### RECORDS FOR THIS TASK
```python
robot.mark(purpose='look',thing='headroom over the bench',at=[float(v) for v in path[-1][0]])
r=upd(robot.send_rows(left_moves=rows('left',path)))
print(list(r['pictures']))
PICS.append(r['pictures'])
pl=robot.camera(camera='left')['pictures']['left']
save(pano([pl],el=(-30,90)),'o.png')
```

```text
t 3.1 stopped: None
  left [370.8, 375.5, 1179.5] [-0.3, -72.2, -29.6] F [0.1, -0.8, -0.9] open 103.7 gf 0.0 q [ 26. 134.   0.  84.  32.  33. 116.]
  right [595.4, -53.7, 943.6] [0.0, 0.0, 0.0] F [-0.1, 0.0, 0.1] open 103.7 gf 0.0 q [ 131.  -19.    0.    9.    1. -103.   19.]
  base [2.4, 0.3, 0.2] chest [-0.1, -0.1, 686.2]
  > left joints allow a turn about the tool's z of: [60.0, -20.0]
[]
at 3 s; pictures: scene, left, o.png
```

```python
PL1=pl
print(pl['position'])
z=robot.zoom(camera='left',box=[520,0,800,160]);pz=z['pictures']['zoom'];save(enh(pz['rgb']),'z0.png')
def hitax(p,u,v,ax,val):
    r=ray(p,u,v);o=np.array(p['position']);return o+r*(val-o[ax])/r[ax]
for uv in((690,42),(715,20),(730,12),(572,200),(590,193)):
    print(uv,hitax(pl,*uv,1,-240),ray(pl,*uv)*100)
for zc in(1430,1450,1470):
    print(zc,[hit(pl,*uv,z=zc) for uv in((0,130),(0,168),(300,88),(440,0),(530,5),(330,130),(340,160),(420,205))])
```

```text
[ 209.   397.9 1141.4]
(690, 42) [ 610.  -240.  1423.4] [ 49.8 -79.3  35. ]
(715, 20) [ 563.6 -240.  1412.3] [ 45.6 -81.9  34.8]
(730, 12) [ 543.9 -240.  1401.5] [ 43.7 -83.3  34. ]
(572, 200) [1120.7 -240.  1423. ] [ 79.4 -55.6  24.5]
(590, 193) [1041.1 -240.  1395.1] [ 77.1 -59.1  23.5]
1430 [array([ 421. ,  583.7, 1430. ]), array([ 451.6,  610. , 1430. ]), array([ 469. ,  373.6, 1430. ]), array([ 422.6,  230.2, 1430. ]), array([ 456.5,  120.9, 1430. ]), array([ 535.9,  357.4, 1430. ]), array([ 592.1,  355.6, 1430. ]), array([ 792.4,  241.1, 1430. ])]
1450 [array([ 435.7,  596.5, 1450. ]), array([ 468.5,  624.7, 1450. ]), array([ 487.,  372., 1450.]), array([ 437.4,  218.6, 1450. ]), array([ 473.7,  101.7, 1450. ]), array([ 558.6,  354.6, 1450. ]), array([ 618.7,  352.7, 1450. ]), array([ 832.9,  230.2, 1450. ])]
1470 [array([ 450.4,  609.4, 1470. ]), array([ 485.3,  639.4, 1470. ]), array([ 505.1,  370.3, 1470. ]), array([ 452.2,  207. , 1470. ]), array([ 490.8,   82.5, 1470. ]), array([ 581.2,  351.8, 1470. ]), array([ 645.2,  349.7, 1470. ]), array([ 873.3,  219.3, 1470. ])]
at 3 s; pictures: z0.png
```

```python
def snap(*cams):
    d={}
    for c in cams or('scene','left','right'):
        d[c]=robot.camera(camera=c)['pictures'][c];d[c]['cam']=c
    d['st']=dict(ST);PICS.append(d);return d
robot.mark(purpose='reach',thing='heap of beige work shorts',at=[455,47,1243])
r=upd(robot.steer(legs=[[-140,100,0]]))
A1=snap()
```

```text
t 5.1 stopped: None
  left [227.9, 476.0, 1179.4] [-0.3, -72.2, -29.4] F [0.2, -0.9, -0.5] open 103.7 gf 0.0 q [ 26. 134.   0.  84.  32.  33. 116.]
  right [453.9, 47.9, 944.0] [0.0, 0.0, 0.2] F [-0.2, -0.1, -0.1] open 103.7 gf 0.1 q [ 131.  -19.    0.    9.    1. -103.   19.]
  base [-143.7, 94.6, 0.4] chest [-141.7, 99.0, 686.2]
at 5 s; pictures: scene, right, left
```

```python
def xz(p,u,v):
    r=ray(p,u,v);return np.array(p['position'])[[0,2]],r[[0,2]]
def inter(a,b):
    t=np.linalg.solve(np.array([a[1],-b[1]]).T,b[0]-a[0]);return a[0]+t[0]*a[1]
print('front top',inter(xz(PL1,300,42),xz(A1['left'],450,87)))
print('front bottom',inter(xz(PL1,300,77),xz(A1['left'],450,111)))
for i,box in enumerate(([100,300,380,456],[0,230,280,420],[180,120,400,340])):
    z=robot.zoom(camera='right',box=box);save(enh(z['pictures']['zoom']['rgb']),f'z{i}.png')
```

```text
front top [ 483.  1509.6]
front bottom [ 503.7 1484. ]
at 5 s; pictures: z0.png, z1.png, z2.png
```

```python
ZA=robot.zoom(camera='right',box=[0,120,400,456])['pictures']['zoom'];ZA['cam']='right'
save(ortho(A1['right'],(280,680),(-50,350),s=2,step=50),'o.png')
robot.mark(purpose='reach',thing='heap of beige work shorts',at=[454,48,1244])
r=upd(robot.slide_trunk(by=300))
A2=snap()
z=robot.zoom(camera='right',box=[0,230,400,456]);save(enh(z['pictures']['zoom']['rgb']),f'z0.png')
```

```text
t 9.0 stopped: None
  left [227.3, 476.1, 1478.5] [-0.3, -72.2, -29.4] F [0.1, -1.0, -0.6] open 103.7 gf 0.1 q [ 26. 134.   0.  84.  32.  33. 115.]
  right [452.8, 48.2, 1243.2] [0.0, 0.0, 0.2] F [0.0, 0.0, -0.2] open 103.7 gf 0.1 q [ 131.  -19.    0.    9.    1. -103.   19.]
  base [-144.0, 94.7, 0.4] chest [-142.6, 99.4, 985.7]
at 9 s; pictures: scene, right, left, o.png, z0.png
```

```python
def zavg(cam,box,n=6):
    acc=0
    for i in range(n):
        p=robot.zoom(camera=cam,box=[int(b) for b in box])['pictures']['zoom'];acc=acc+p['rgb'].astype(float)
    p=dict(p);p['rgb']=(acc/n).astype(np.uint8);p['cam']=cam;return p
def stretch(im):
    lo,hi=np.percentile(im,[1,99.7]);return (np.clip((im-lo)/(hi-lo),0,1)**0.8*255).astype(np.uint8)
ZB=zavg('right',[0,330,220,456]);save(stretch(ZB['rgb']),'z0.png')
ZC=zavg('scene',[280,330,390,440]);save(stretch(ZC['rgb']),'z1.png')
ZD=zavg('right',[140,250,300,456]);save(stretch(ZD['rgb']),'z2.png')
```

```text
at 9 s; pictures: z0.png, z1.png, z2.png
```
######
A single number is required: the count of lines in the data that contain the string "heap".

2